A aplicação do Protocolo para Julgamento com Perspectiva de Gênero, que
amplia a proteção de mulheres em situação de violência, foi um dos fundamentos
para a Justiça de Mato Grosso manter a prisão preventiva de um homem
investigado por ameaça, lesão corporal e violência psicológica contra a
ex-companheira, no município de Colniza.
A decisão foi tomada por unanimidade pela Quarta Câmara Criminal do TJMT ao negar habeas corpus da defesa, que pedia a revogação da prisão. Conforme os autos, há indícios suficientes de autoria e materialidade, com base em boletim de ocorrência, depoimentos, exame de corpo de delito e relato detalhado da vítima.
Segundo a investigação, a mulher relatou agressões físicas, ameaças de morte e comportamento controlador e ofensivo por parte do acusado. O caso também foi classificado como de alto risco por meio do Formulário Nacional de Avaliação de Risco, que apontou agravamento das ameaças e da violência.
O histórico do investigado também pesou na decisão. Ele já responde a outros
procedimentos, inclusive relacionados à violência doméstica, o que, segundo o
Judiciário, indica possibilidade de reiteração criminosa.
A defesa alegou falta de provas, desproporcionalidade da prisão e pediu a
substituição por medidas cautelares. No entanto, os magistrados entenderam que
a liberdade do acusado representa risco à integridade física e psicológica da
vítima, tornando insuficientes medidas alternativas.

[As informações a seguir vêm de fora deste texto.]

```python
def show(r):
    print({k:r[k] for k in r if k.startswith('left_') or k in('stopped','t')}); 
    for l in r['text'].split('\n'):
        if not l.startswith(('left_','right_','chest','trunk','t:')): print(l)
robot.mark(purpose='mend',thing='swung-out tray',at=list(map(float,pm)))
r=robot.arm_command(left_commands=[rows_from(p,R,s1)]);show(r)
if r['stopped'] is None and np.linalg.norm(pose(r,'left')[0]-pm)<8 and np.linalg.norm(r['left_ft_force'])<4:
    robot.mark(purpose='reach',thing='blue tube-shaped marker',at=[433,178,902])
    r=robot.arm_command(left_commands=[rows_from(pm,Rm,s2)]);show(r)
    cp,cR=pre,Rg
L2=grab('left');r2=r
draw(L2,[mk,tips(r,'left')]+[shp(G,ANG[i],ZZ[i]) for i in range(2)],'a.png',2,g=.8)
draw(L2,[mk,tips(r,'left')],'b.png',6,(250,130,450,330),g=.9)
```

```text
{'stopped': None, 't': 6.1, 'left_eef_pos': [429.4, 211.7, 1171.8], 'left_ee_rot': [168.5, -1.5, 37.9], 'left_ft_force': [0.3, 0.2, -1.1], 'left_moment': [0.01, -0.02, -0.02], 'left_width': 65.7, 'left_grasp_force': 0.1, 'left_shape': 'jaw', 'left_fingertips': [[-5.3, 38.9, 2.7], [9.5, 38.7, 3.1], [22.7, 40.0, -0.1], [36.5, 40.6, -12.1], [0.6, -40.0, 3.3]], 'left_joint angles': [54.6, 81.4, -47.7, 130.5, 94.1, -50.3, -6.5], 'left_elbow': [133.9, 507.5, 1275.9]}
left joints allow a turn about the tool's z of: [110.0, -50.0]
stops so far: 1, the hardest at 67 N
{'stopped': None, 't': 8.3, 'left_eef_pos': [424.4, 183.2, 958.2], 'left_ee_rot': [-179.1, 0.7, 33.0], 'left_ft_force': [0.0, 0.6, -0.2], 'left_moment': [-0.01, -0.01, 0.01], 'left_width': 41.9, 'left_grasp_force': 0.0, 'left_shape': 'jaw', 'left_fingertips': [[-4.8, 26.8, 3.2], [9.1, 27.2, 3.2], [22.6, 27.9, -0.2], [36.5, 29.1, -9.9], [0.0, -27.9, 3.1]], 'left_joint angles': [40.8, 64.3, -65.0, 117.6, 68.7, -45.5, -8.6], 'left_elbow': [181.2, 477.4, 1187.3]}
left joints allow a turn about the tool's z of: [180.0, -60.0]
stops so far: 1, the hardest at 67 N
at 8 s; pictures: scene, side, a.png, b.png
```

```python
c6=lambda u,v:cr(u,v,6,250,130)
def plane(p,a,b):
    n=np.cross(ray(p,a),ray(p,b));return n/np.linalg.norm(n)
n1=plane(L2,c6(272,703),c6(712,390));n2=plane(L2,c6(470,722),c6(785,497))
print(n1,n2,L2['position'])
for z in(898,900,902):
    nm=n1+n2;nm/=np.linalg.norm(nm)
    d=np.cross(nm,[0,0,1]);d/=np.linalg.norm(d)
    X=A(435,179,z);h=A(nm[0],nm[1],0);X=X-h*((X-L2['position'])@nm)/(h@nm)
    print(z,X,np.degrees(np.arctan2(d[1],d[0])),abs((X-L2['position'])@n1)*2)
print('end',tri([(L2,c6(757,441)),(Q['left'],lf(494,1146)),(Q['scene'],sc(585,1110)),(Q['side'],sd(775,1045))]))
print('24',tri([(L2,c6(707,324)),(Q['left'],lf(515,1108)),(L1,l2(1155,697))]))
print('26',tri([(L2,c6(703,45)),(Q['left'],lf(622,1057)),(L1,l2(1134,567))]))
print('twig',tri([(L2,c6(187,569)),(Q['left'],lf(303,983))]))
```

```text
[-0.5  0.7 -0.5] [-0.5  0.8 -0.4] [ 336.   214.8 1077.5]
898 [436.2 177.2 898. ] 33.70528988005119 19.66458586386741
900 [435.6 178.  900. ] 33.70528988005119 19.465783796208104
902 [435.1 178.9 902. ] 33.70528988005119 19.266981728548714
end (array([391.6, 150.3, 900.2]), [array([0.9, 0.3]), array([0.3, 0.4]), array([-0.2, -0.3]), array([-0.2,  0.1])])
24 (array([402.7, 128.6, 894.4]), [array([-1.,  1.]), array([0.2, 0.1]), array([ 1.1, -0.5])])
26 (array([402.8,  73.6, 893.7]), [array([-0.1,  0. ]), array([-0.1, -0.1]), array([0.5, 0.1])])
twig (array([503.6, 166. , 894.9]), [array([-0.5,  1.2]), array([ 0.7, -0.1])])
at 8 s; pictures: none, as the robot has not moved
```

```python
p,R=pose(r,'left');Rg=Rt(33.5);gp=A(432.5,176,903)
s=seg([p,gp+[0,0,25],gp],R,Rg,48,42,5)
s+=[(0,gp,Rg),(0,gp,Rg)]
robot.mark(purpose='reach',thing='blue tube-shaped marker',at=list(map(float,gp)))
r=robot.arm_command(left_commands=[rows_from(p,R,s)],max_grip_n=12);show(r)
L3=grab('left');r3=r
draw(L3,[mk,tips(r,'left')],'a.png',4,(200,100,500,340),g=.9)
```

Na decisão, o relator, desembargador Lídio Modesto da Silva Filho, destacou
que, embora a prisão preventiva seja medida extrema, ela é necessária diante do
caso concreto. “Ainda que a prisão provisória seja uma medida extrema, certo é
que em casos excepcionais como este dos autos a garantia da ordem pública e a
segurança da vítima prevalecem sobre a liberdade individual”, diz trecho do
voto.
O acórdão também enfatiza o uso do Protocolo com Perspectiva de Gênero como
diretriz para o julgamento. “Ressalte-se, ainda, que alicerçado no Protocolo
para Julgamento com Perspectiva de Gênero elaborado pelo Conselho Nacional de
Justiça, em que se firmou posicionamento de aumentar o espectro de proteção da
mulher vítima em situação de violência doméstica e familiar, esta relatoria tem
por praxe verificar, em cada caso concreto, eventuais necessidades específicas
a serem adotadas em favor das vítimas vulneráveis, o que reforça, por ora, a
necessidade de manutenção da segregação cautelar”, destaca o voto.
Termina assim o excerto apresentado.